Friday, January 8, 2016

PEMBAYARAN PAJAK DAN LAYANAN PERPAJAKAN SECARA ONLINE (E-BILING DAN DJP ONLINE)


Akhir  tahun 2015, Direktur Jenderal Pajak merilis pengumuman pers terkait kewajiban pembayaran pajak secara online. Intinya mulai 1 Januari 2016, Wajib Pajak yang akan melakukan pembayaran pajak diwajibkan menggunakan fasilitas pembayaran online melalui Ebilling.  Entah karena kurangnya publikasi atau  rilis waktu pengumuman yang mepet, menimbulkan beberapa keluhan Wajib Pajak yang belum pernah  menggunakan sIstem pembayaran online ini. Semoga uraian singkat berikut dapat memberikan sedikit pencerahan tentang Ebiling.

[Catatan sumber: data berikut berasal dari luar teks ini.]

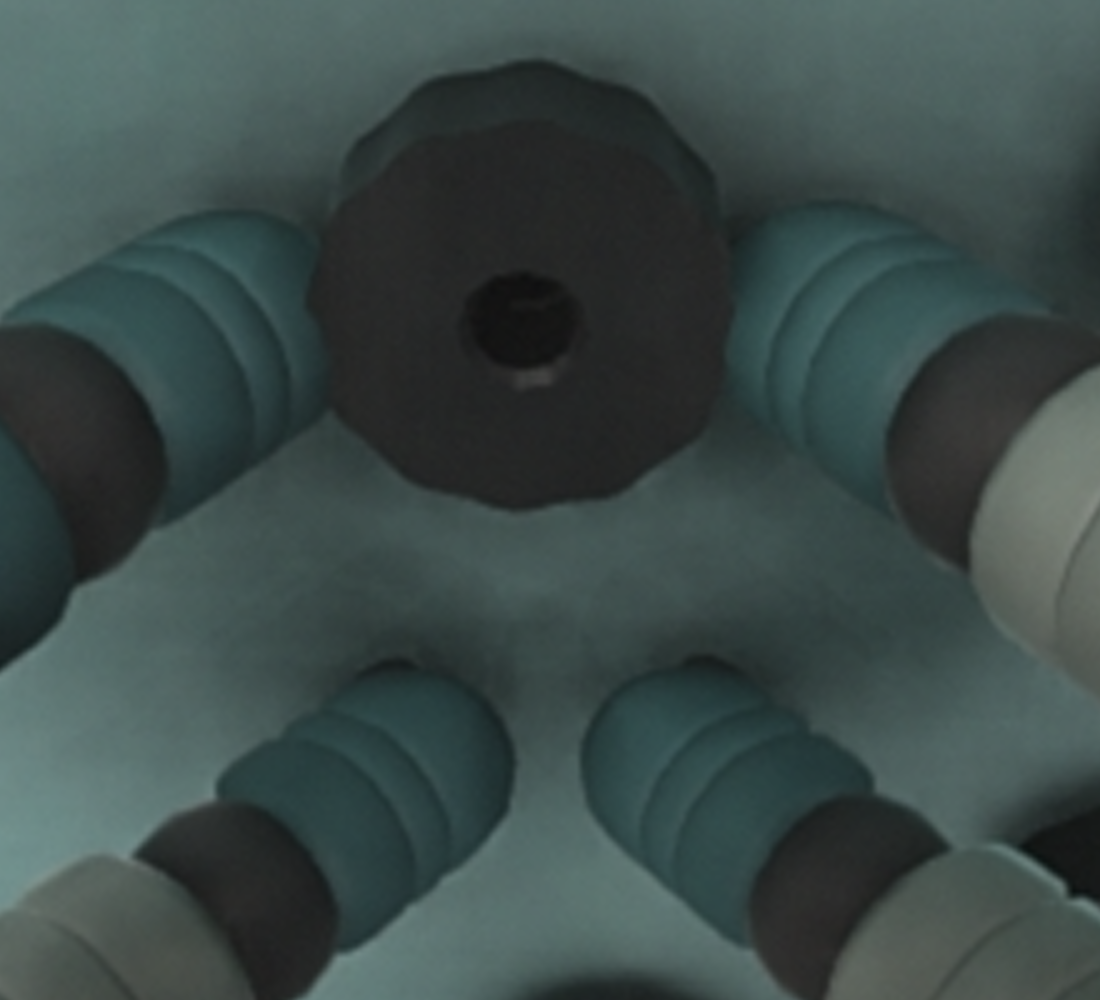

Pada dasarnya layanan Ebiling disediakan DJP bertujuan untuk memberikan  kemudahan, kenyamanan dan keamanan dalam membayar pajak. Secara spesifik manfaat dari Ebiling adalah:
1. Memudahkan Wajib Pajak melakukan pembayaran pajak,
2. Pembayaran dapat dilakukan kapanpun (24jam online) dan dimanapun,
3. Menghindari kesalahan transaksi seperti tranasaksi unmatched, dan
4. Transaksi terjadi secara real time sehingga data langsung tercatat di system Ditjen Pajak.

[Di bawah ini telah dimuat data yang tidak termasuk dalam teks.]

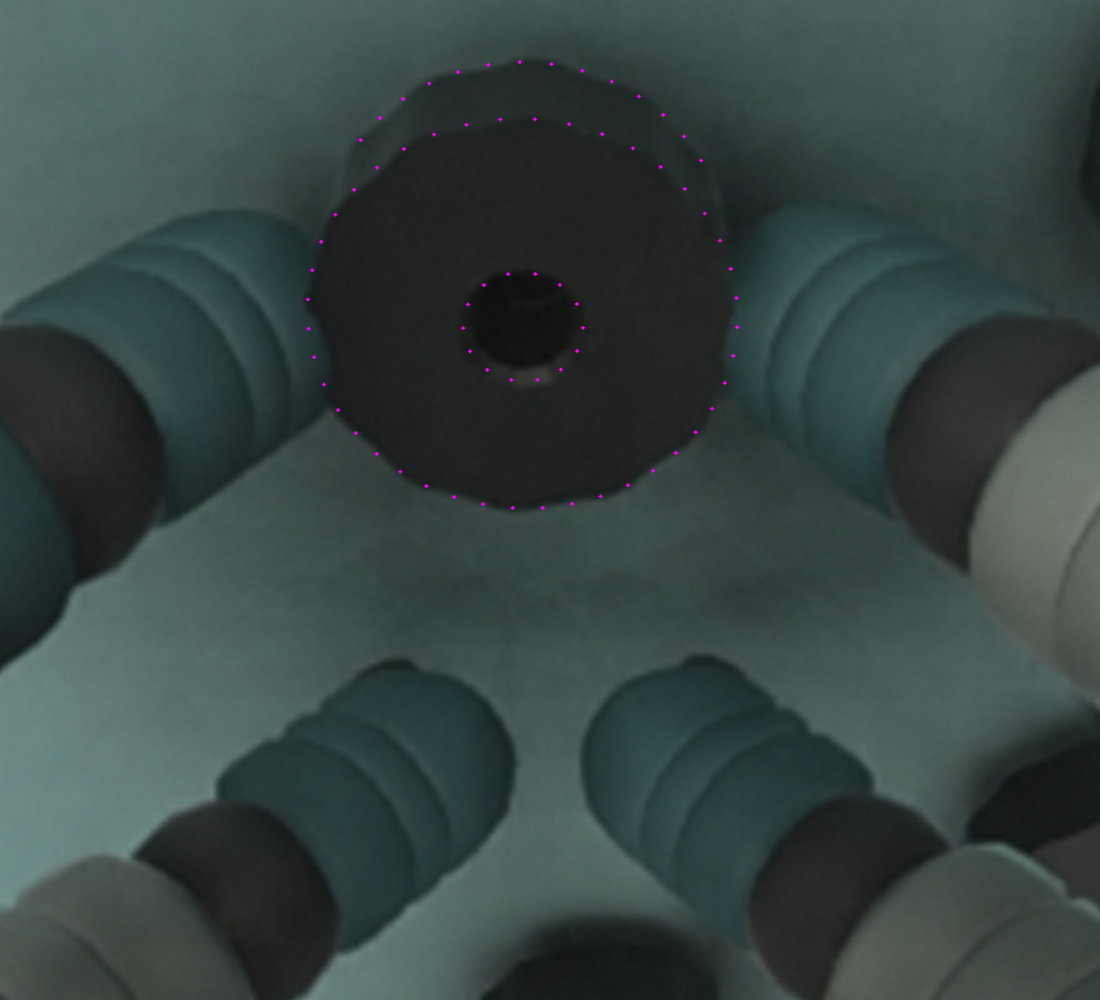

Bagi yang belum memahami apa itu biling,  penjelasan singkatnya seperti ini: biling itu hampir sama dengan kode pembayaran yang kita peroleh ketika kita memesan tiket pesawat. Begitu juga dengan biling, Wajib pajak dalam melakukan pembayaran pajak akan memperoleh kode biling yang dapat diperoleh dari laman (website) yang disediakan Ditjen Pajak. Website ini disediakan oleh Ditjen Pajak di alamat http://sse.pajak.go.id . Untuk dapat mempergunakannya Wajib Pajak perlu melakukan pendaftaran terlebih dahulu secara online di laman tersebut. Wajib pajak cukup memasukkan NPWP dan alamat email yang valid. Setelah dilakukan aktivasi akun Ebiling, Wajib pajak selanjutnya tidak lagi menggunakan formulir SSP, melainkan mengisi data setoran pajak di alamat http://sse.pajak.go.id.

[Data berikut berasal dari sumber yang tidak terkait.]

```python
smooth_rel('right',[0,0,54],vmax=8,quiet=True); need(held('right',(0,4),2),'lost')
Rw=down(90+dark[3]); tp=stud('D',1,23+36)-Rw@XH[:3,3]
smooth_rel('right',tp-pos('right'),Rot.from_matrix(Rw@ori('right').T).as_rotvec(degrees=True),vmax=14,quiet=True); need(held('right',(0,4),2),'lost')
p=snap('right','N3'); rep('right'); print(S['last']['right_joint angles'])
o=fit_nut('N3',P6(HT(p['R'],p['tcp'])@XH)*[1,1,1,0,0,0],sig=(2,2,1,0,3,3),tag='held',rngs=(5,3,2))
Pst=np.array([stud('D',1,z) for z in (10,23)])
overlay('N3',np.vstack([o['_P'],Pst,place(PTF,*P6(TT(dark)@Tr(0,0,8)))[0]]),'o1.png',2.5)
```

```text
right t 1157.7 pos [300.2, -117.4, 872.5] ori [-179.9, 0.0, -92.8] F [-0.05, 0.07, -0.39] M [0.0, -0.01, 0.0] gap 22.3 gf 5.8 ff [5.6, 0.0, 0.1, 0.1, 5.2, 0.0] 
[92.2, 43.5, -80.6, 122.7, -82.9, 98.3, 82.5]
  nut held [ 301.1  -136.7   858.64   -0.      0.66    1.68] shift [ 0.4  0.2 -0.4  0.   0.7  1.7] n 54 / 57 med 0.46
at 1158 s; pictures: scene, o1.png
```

Apabila data pembayaran pajak sudah benar, klik “Terbitkan Kode Biling”. Kode Biling ini digunakan untuk melakukan pembayaran dengan berbagai pilihan sesuai keinginan Wajib Pajak: Teller Bank/Pos persepsi, ATM regular, Mini ATM atau internet banking.

Wajib pajak cukup membawa kode biling ke Bank/Pos Persepsi. Teller selanjutnya memasukkan Kode Biling, data pembayaran pajak otomatis muncul sesuai data yang disi sendiri oleh Wajib pajak.  Transaksi pembayaran pajak yang sukses akan menerima Bukti Penerimaan Negara (BPN) yang kedudukannnya disamakan dengan SSP. Begitu juga copy BPN, dapat dipersamakan dengan SSP lembar ke- 3 sebagai pelaporan ke kantor pajak.

Proses registrasi untuk memperoleh login Ebiling tidaklah sulit. Tahap-tahap panduan registrasi secara lengkap dapat diintip di http://www.pajak.go.id/content/article/pembuatan-kode-billing-melalui-aplikasi-elektronik-e-billing-djp-online 

Ebiling yang disediakan Ditjen Pajak di laman http://sse.pajak.go.id merupakan Ebiling MPN Generasi 1 (MPN-G1) yang masih memiliki beberapa keterbatasan. Selanjutnya Ditjen Pajak telah mengeluarkan Ebiling MPN Generasi 2  (MPN-G2) yang sudah dapat dimanfaatkan oleh Wajib Pajak saat ini. Ebiling MPN G2 dapat diakses di alamat http://sse2.pajak.go.id . Keduanya sama-sama mengeluarkan Kode Biling untuk pembayaran pajak. Lalu apa bedanya MPN-G1 dengan MPN-G2?.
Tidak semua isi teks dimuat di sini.